Diese, so beschriebene Arbeit mit Kindern kann natürlich nicht von unserer Stiftung allein bewerkstelligt werden. So suchen wir immer (und finden auch) staatliche Organisationen, Quartiervereine, Elterngruppen etc., die eng mit uns die vorgegebenen Ziele zu erreichen suchen.

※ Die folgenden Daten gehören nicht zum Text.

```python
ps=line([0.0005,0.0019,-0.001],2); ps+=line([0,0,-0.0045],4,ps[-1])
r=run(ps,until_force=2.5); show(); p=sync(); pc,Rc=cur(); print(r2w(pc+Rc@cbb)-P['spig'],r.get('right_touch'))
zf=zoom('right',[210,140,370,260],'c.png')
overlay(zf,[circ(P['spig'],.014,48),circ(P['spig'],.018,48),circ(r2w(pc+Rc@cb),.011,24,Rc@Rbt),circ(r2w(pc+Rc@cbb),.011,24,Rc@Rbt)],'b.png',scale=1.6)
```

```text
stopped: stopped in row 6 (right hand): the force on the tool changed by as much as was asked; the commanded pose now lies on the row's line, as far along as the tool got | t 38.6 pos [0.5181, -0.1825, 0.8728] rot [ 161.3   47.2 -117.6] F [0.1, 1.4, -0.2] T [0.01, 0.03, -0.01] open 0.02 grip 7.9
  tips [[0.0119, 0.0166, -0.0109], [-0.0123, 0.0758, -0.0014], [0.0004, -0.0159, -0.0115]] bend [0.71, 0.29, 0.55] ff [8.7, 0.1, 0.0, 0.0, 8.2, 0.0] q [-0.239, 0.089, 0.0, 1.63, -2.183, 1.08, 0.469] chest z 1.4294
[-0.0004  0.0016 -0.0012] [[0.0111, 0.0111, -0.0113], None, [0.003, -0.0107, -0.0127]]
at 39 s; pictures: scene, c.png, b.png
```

Dabei muss vo rallem von den Frauen und Müttern (auch Männer, aber weniger) gesprochen werden, die wir in diesen Erziehungs- und Verbesserungsprozess einschalten und ausbilden. Diese sind dann immer, auf autonome Weise, zuständig, dass die Prozesse weitergeführt werden, wenn wir uns schrittweise zurückziehen. Doch in den allermeisten Fällen begleitet unsere Stiftung diese Arbeit auf Jahre hinaus, nicht mehr finanziell, doch immer mit Besuchen, Treffen und Ratschlägen.

Einleitung: 30 Jahre Stiftung Apoyar

Kurz nach meiner Entführung  im Jahre 1988 entschlossen wir uns eine neue Stiftung zu gründen. Nach reiflichen Überlegungen und in Anbetracht der bis dahin gemachten Erfahrungen in der Sozialarbeit kamen meine Frau Ana Dilia und ich mit einigen weiteren Sozialarbeitern zu diesem Entscheid.

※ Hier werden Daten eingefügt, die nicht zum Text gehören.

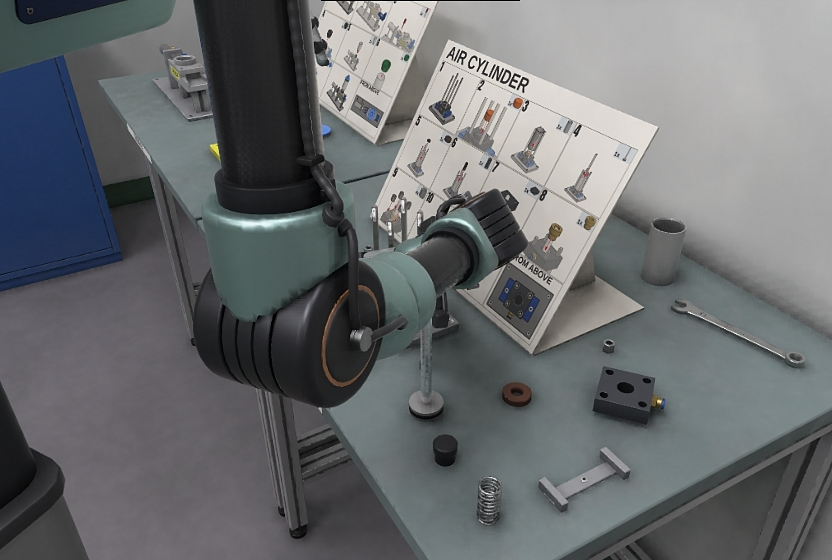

Die bisher erzielten Resultate lassen sich sehen: sei es mit Kleinkindern, Jugendlichen, Frauen oder Bauernfamilien = vor allem mit  Menschen, die wegen der andauernden Gewalt fliehen mussten. Auf diese Weise konnten wir immerhin rund 280’000 Menschen auf ihrem nicht leichten Weg etwas unterstützen, “apoyar”.

In meinem Blog möchte ich nun monatlich mit einem Beitrag von dieser Arbeit berichten.

Mir ist klar, dass unser Bemühen in diesen 30 Jahren eigentlich nur ein Tropfen  im Meer ist, wie Mutter Teresa von Kalkuta von ihrer Arbeit sagte, “doch wenn er nicht dort wäre, würde er fehlen”.